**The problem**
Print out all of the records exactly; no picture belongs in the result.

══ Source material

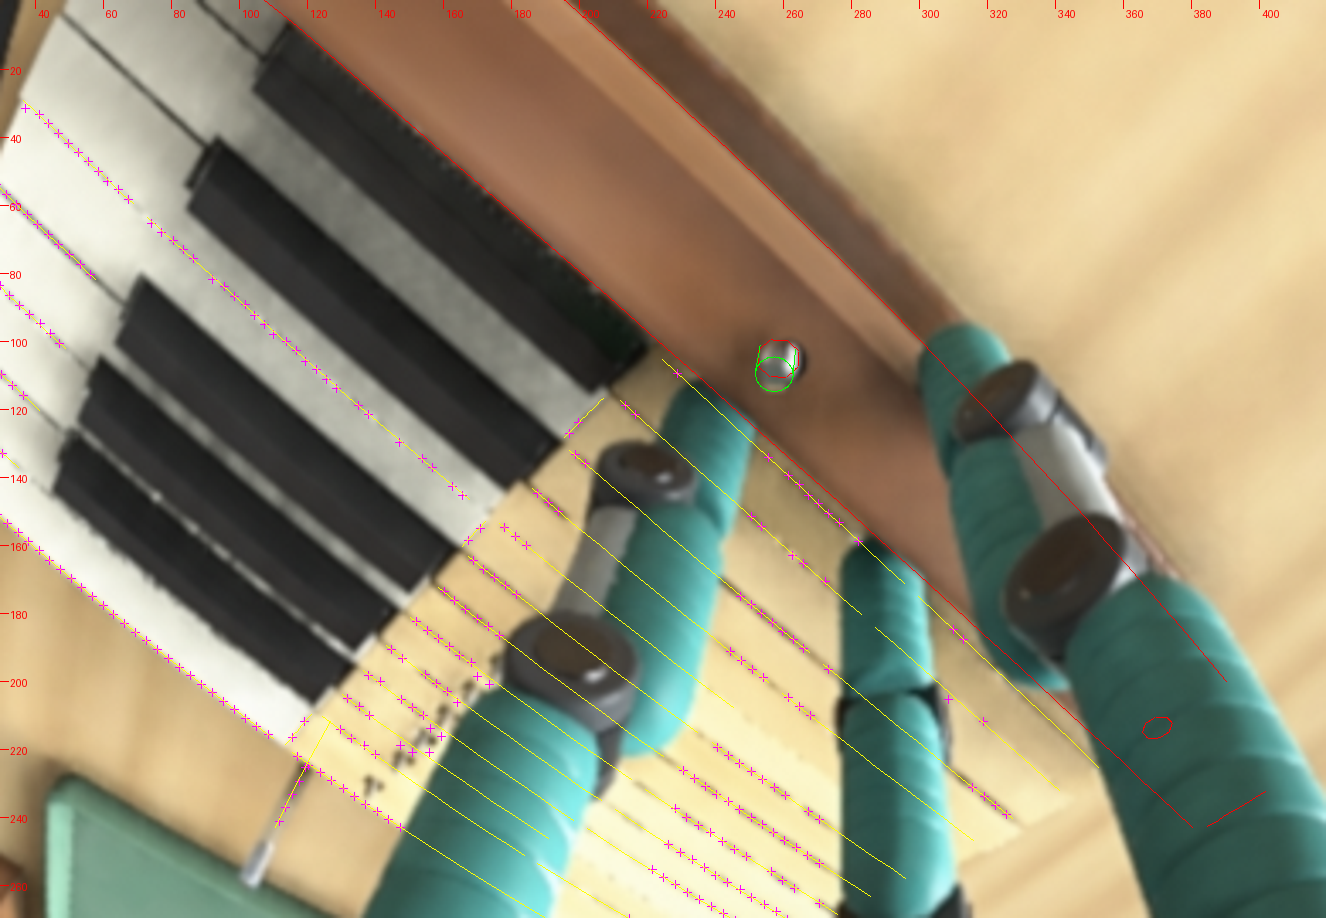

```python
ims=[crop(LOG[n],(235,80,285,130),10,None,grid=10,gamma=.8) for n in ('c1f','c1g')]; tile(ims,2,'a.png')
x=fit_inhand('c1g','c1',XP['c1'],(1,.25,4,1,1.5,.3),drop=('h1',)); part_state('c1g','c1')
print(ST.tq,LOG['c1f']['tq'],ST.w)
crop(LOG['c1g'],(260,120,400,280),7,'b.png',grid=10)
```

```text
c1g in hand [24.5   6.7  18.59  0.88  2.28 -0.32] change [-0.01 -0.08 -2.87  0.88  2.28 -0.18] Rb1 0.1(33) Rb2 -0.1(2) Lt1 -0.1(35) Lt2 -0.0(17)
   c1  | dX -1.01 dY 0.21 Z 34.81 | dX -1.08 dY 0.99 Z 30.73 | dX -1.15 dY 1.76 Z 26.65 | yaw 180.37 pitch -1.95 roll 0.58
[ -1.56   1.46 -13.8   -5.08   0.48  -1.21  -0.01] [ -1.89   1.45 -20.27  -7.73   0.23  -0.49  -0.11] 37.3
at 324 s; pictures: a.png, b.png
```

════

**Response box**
```python
ims=[crop(LOG[n],(235,80,285,130),10,None,grid=10,gamma=.8) for n in ('c1f','c1g')]; tile(ims,2,'a.png')
x=fit_inhand('c1g','c1',XP['c1'],(1,.25,4,1,1.5,.3),drop=('h1',)); part_state('c1g','c1')
print(ST.tq,LOG['c1f']['tq'],ST.w)
crop(LOG['c1g'],(260,120,400,280),7,'b.png',grid=10)
```

```text
c1g in hand [24.5   6.7  18.59  0.88  2.28 -0.32] change [-0.01 -0.08 -2.87  0.88  2.28 -0.18] Rb1 0.1(33) Rb2 -0.1(2) Lt1 -0.1(35) Lt2 -0.0(17)
   c1  | dX -1.01 dY 0.21 Z 34.81 | dX -1.08 dY 0.99 Z 30.73 | dX -1.15 dY 1.76 Z 26.65 | yaw 180.37 pitch -1.95 roll 0.58
[ -1.56   1.46 -13.8   -5.08   0.48  -1.21  -0.01] [ -1.89   1.45 -20.27  -7.73   0.23  -0.49  -0.11] 37.3
at 324 s; pictures: a.png, b.png
```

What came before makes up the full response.